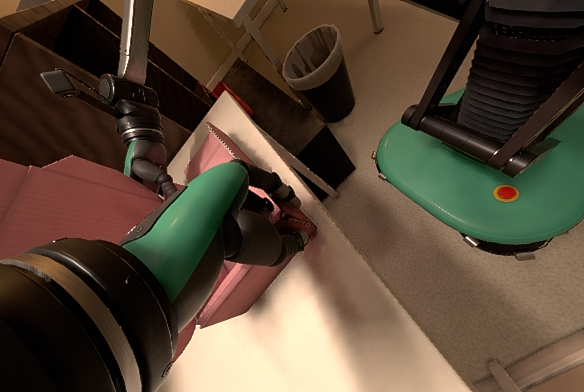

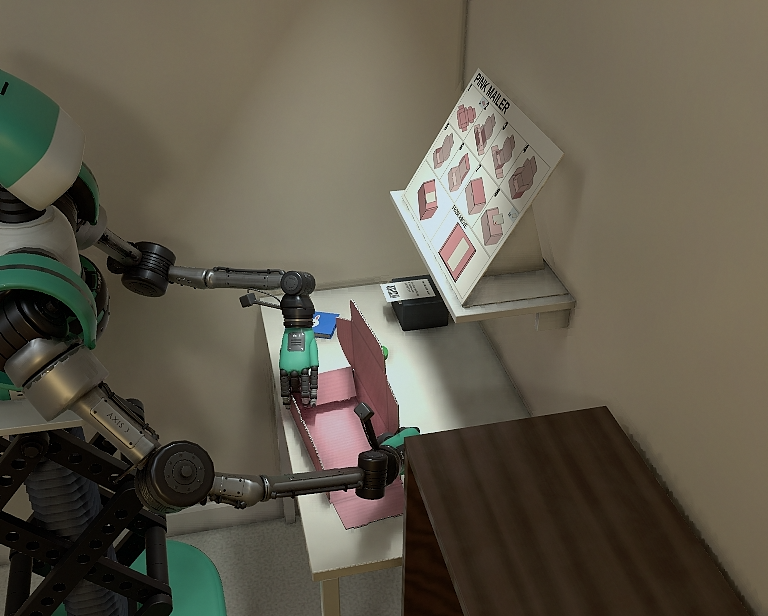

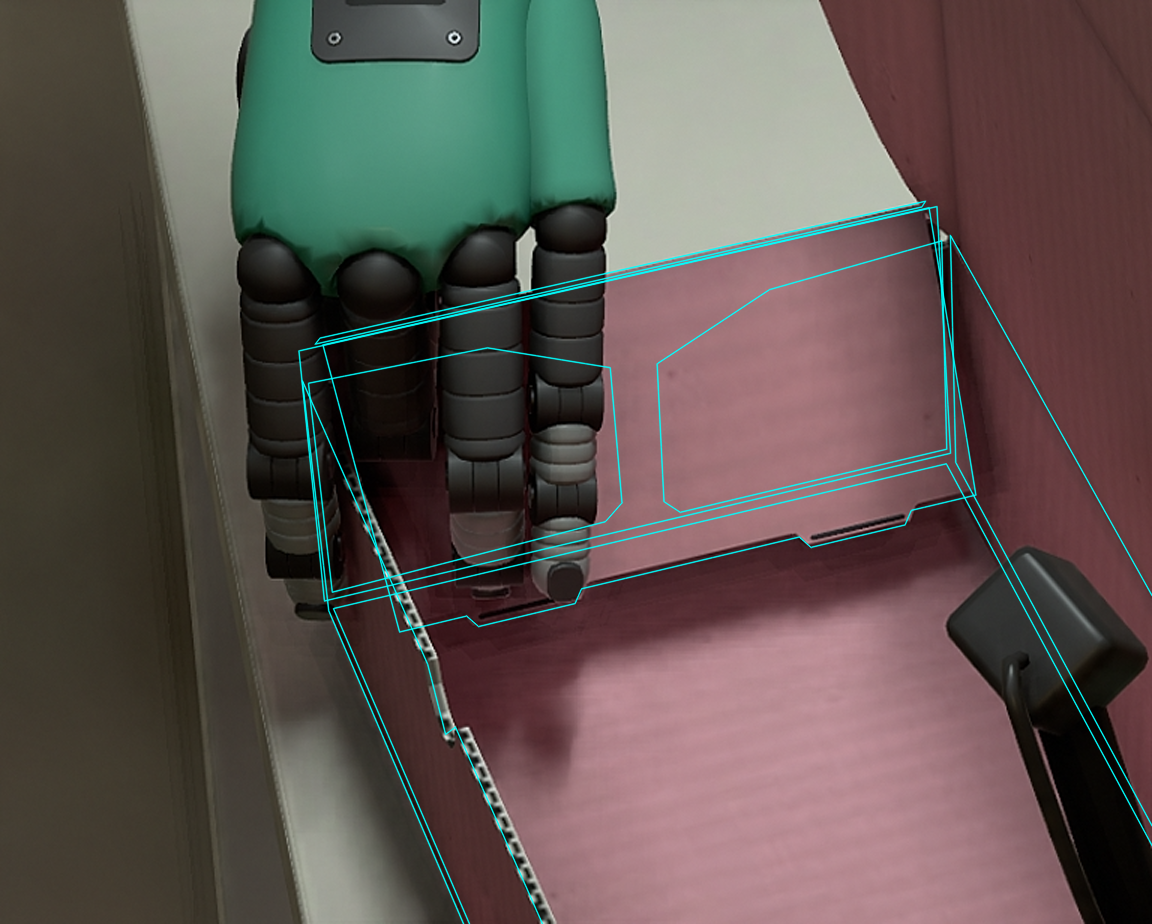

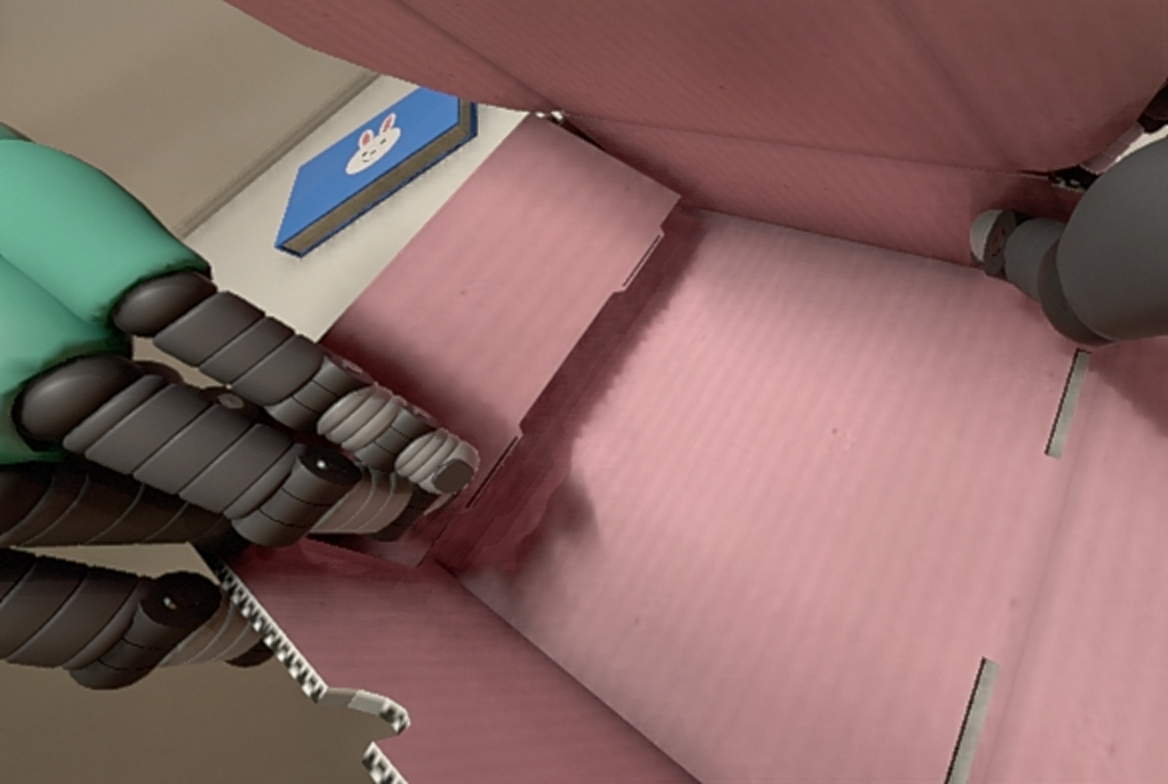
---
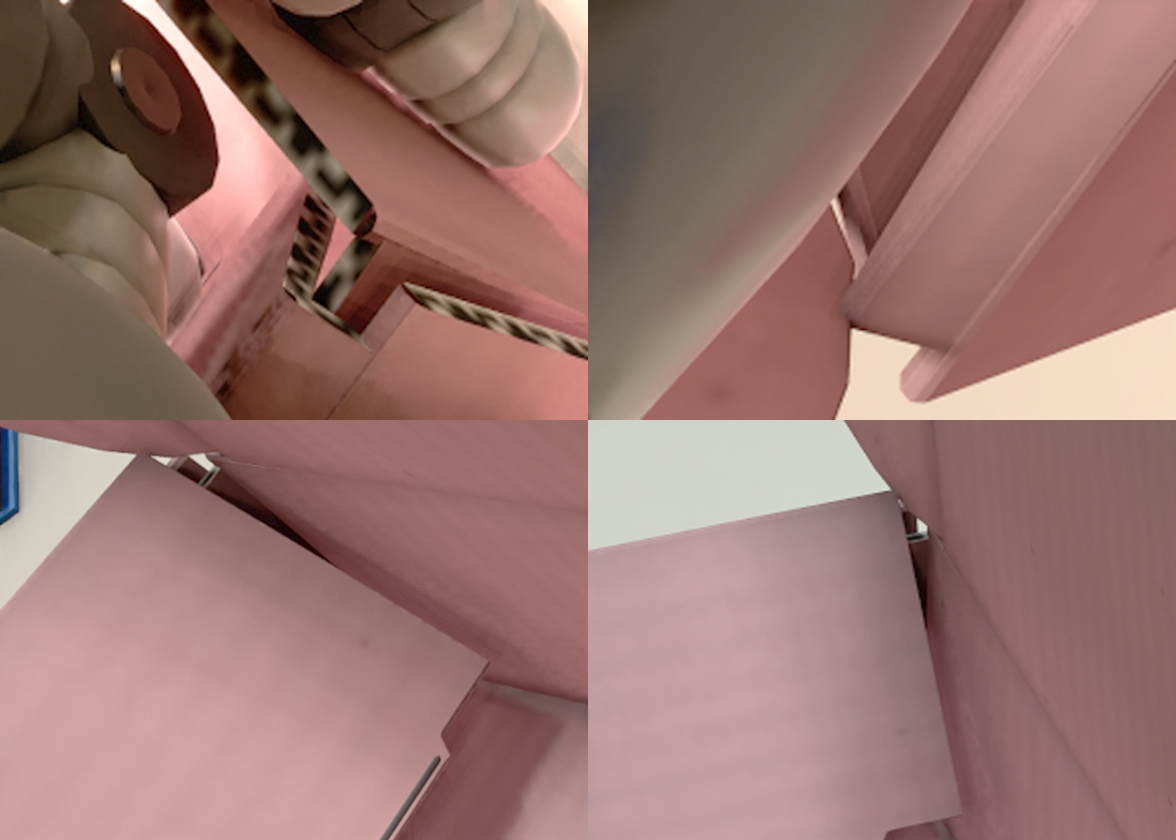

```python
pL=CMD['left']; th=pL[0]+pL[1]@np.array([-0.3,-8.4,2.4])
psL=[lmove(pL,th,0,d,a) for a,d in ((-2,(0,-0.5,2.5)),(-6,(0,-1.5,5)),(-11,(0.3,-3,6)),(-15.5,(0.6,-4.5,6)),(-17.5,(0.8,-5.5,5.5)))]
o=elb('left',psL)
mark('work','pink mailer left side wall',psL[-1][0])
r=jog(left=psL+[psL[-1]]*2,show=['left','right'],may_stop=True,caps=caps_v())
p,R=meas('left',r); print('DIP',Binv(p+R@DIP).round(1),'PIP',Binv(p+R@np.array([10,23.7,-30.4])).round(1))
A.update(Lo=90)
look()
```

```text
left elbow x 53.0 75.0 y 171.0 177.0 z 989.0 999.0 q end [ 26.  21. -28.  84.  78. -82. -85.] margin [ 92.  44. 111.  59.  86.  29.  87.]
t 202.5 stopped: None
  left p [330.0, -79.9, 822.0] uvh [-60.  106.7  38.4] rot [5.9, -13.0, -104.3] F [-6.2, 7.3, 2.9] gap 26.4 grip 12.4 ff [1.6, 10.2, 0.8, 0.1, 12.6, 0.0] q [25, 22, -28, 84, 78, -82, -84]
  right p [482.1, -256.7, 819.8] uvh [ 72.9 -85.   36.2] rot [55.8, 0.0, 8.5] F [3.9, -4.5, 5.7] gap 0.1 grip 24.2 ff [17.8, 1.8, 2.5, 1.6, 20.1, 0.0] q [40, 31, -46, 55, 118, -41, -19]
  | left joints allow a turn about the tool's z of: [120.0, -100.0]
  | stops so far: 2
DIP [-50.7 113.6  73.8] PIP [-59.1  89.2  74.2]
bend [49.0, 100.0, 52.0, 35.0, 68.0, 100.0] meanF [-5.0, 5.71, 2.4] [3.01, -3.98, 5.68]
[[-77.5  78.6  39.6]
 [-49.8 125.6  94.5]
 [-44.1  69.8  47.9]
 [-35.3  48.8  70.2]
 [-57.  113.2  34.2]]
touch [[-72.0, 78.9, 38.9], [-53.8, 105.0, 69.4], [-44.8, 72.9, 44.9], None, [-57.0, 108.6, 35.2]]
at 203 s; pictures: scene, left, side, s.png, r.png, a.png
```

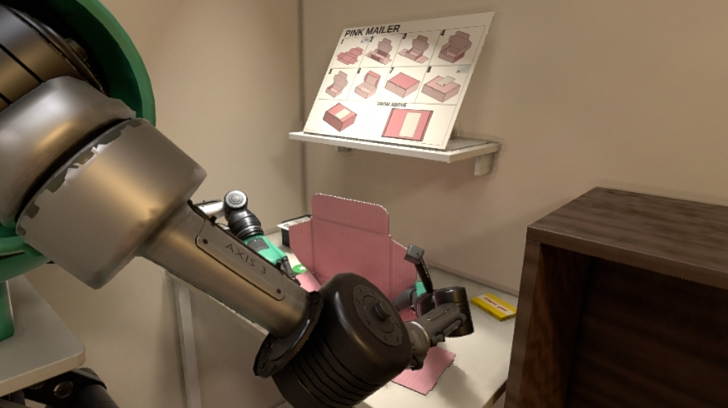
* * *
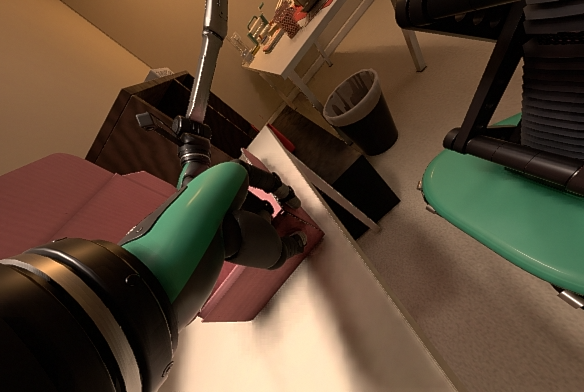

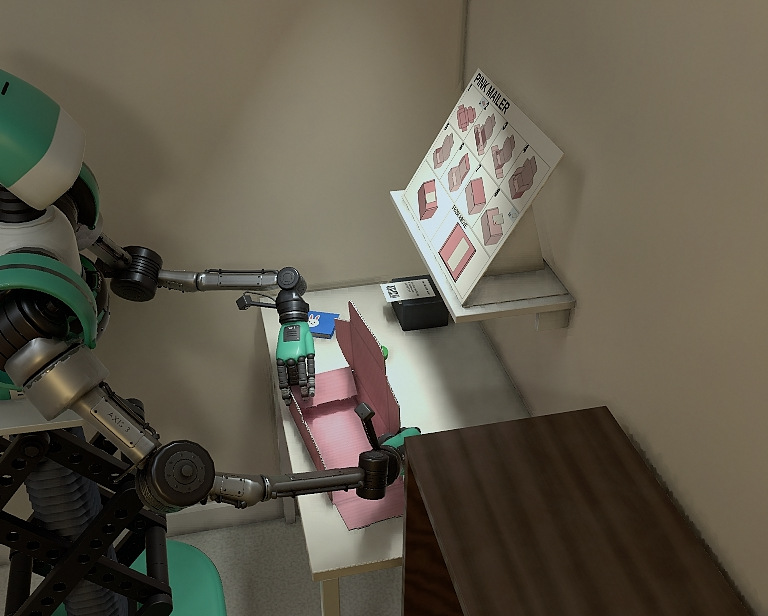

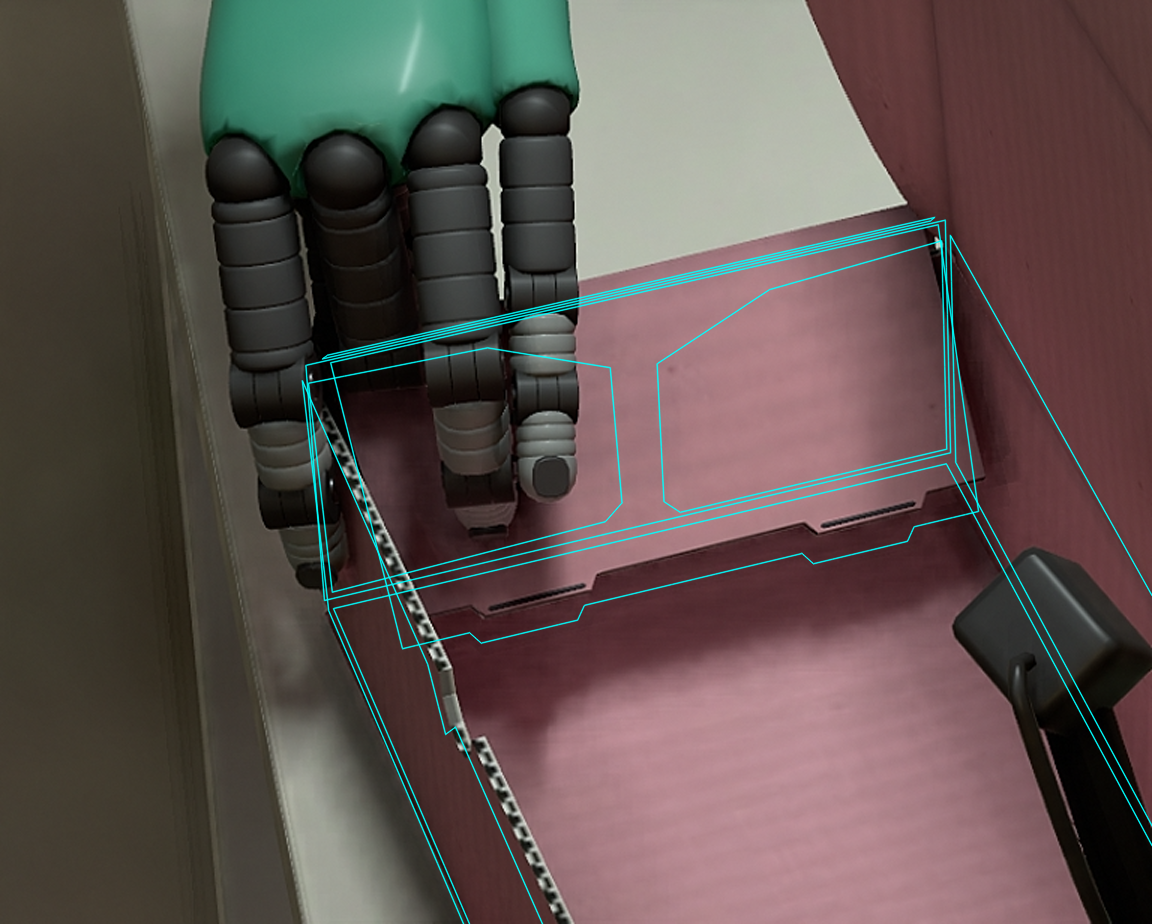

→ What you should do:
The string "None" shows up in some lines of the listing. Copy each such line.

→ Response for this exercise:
t 202.5 stopped: None
touch [[-72.0, 78.9, 38.9], [-53.8, 105.0, 69.4], [-44.8, 72.9, 44.9], None, [-57.0, 108.6, 35.2]]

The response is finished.